Lettuce Eat Local: We had a fair time


“I love you when you go to the fair, Mommy.”
Fortunately I know Benson loves me all the time, but I’m glad he clearly enjoyed our experiences at the Kansas State Fair last week. We went for a couple hours on two different days, and I was afraid it would end up just being a lot of noise, walking, and waiting for a two-year-old. To be fair, it was all those things…but apparently the animal encounters made it all worth it.
We have cows literally 200 feet out our front door, yet Benson is still quick to mention how he saw cows at the fair. We even visited a couple of our expectant mama Holsteins in the birthing center, trying to heed the “do not pet the animals” sign.
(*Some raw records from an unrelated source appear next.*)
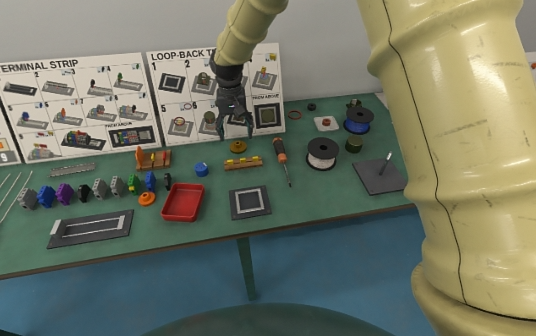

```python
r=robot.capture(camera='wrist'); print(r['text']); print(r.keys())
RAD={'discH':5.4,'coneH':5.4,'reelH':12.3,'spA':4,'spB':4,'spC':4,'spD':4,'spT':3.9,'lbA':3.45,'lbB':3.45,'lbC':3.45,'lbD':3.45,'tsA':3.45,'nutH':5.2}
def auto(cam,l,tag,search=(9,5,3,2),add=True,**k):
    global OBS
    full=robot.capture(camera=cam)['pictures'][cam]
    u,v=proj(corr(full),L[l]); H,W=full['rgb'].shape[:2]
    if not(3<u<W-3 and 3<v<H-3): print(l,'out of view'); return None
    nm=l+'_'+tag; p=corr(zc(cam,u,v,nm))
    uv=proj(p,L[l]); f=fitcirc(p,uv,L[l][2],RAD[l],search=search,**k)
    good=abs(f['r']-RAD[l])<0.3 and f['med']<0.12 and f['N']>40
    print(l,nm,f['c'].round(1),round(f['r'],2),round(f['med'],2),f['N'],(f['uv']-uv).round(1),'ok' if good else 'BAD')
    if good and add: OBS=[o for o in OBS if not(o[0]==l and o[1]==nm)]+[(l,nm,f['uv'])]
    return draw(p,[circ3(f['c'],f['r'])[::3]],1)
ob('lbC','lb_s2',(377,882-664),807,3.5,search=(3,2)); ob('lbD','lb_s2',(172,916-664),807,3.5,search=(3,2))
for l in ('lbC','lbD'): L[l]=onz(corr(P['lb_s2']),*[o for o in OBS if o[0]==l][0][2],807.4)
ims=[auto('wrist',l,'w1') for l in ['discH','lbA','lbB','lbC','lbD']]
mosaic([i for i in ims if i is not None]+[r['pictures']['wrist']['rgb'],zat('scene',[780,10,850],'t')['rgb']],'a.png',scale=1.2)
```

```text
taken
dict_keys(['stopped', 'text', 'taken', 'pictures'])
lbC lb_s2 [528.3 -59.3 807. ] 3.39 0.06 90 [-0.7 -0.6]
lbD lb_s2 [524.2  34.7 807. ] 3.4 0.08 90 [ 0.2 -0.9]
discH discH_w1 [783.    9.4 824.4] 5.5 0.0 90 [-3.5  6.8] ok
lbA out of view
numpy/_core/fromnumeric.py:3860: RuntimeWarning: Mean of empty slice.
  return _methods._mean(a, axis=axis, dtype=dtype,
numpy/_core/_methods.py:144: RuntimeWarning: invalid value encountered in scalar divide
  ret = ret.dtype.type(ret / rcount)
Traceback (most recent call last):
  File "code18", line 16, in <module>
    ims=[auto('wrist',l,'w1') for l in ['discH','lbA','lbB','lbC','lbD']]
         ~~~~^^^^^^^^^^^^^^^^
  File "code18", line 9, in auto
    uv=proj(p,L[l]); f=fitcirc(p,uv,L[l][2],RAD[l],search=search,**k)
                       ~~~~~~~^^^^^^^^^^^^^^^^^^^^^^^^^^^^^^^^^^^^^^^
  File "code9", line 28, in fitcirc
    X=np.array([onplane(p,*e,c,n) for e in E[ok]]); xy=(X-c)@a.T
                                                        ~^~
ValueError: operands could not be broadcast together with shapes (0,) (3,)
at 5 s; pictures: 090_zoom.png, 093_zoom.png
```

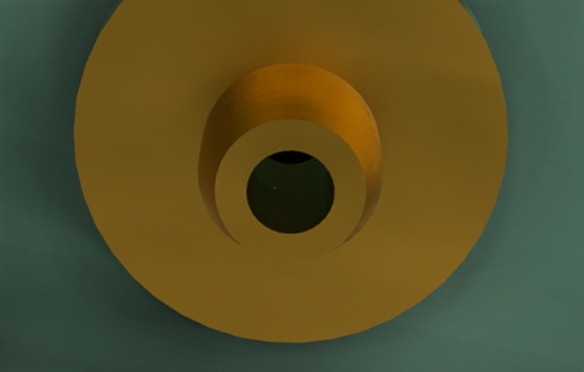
I enjoyed seeing the two sets of tiny (for now) pink piglets, although my explanation to my son that this is a fence only served to make him think he was supposed to carefully duck under it instead of stay on this side of it.
The place where you are supposed to pet the animals went much better — we spent a good portion of time in the petting zoo getting up close to the llamas, zebra, and potbelly pigs. The feisty wallabies and prickly porcupine got plenty of personal space, but Benson walked right up to the two pygmy goat kids sticking their heads through the fence and gave them a double hug. (Unfortunately even that sweetness hasn’t convinced Brian we need some of our own…yet.)
The poultry barn would have been a big draw, except he’s had a lot of noise sensitivity since his concussion, and chickens, ducks, and geese make not only loud sounds but sometimes oddly disconcerting ones. Rabbits, however, tend to be delightfully nonverbal, so we inspected approximately every single one in their building.
But in between animal adventures, Mommy made him come along with her to the Domestic Arts Building for a couple food special contests. Every year I tell myself I’m not investing the time, effort, expense, and disappointment to enter any more of the fair competitions…and every year I win just enough to keep me coming back. For real though, this was my last year for a while; it’ll be too hard to drag a baby plus a three-year-old around for all of that. Right?
I actually don’t know the results of my last contest, but right now I placed on three out of five entries. Which, like I said, is just enough blue-ribbon and cash-prize appeal to keep me feeling like it was worthwhile.
By the time judging was complete on the first da, both my son and the leftover first-place popsicles were done. (I was too, but I’m hoping it wasn’t quite as visibly obvious.) When I first started entering the three categories of the soy foods special contest a few years ago, Brian was fairly offended. We’re dairy farmers, after all! While he still doesn’t eat my soy-full experiments, as a matter of principle of course, he’s at least given in to the fact that I’m going to try some things. I enjoy finding my creative space within some different parameters than usual, and honestly I really like tofu, soymilk, miso, and other soy-based products.
These popsicles — or rather, pop-soy-cles — actually include all three of my favorite soy elements. I missed the judges’ actual comments due to the doneness of the aforementioned two-year-old, but I was delighted to hear they found the flavor and texture all very appealing. I mean, I thought they were delicious, but we know that’s not always a good criterion.
So here’s the recipe for you to make your own judgments. I’d say you should at least try and give them a fair chance.

PBB Pop-soy-cles

My poor (or lucky?) child thinks popsicles are fruit and yogurt, and I love that I can give him such healthy, refreshing treats. These are definitely richer than our norm, but also chock full of protein and plant fats, so still a win — and so tasty and easy. If you don’t have a popsicle mold, you can try freezing these in dixie cups with a wooden craft stick down the center.
Prep tips: Clearly I won’t be mad if you use cow milk and regular granola, but the tofu really belongs here. If you have leftovers after filling your popsicle molds, just refrigerate the extra and enjoy a rich, nutty pudding!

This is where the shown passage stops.